For fans of Hayao Miyazaki’s Academy Award-winning film, Spirited Away, you do not want to miss Dogo Onsen Honkan, the inspiration for the bathhouse in the film. The inside is just as grand as the exterior, and for a small fee, you can soak in the same onsen baths that are frequented by the Japanese imperial family.
Matsuyama Castle is one of Japan’s 12 remaining feudal castles. On top of a mountain, it can be reached by chairlift or ropeway. When you arrive, over 200 cherry trees greet you, a splendid delight each spring when they bloom. Much of the castle is open to exploration, giving you the chance to see every nook and cranny.
In the early evening, you check into your ryokan in Matsuyama. Like in Kotohira, your ryokan this evening has onsen baths and a delicious kaiseki dinner.
Okayama – Immerse Yourself in Japan’s Past
Today you take a brief detour by heading to Okayama. Though located on Japan’s main island, Honshu, the city’s treasures can’t be missed. After an hour’s journey to Okayama, the historical city of Kurashiki is only another 15 minutes away by train.
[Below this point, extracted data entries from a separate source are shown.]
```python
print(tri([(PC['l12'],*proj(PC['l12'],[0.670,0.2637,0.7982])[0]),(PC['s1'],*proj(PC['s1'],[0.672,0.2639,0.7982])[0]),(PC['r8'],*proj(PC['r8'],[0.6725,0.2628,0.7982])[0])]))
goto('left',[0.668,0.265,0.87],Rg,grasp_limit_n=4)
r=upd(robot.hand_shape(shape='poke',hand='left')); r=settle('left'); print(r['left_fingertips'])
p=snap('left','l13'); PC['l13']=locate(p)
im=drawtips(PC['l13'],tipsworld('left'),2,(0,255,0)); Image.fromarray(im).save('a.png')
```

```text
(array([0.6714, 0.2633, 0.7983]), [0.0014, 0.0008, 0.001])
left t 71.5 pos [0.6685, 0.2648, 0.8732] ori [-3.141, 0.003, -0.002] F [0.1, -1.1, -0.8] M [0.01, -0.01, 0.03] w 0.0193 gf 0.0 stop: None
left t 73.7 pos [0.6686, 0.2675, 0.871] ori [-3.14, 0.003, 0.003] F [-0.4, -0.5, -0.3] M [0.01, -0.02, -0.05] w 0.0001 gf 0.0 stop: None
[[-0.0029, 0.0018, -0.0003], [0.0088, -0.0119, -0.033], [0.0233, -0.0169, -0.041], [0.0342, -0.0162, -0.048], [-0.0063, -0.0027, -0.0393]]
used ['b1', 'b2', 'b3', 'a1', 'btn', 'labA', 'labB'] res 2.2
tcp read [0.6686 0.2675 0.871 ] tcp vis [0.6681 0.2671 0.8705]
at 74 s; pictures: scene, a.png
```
During the Edo Period, Kurashiki was inhabited by wealthy merchant families. The city’s specialty was rice, as much of the country’s annual harvest came by way of Kurashiki’s stone canals. Today the rice warehouses still stand, and walking through the canal district is a relaxing experience. Instead of sacks of rice, however, you discover a variety of cafés and boutique shops.
If you wish to learn more about Kurashiki’s merchants, Ohashi House dates back to the late 18th-century. Inside, see how the city’s ‘better half’ lived. Exploring everything from the living areas to the family kitchen, you come to understand the power the merchant class held during the Edo Period.
This evening your hotel in Okayama is western-style. Dinner is on your own.
Okayama to Kumamoto – A Ramen Paradise
As your Shinkansen to Kumamoto does not leave until lunchtime, you have the morning to explore Okayama Castle. Reconstructed after the Second World War, the castle reflects its Edo Period glory. The castle is open to the public and offers splendid views of the city.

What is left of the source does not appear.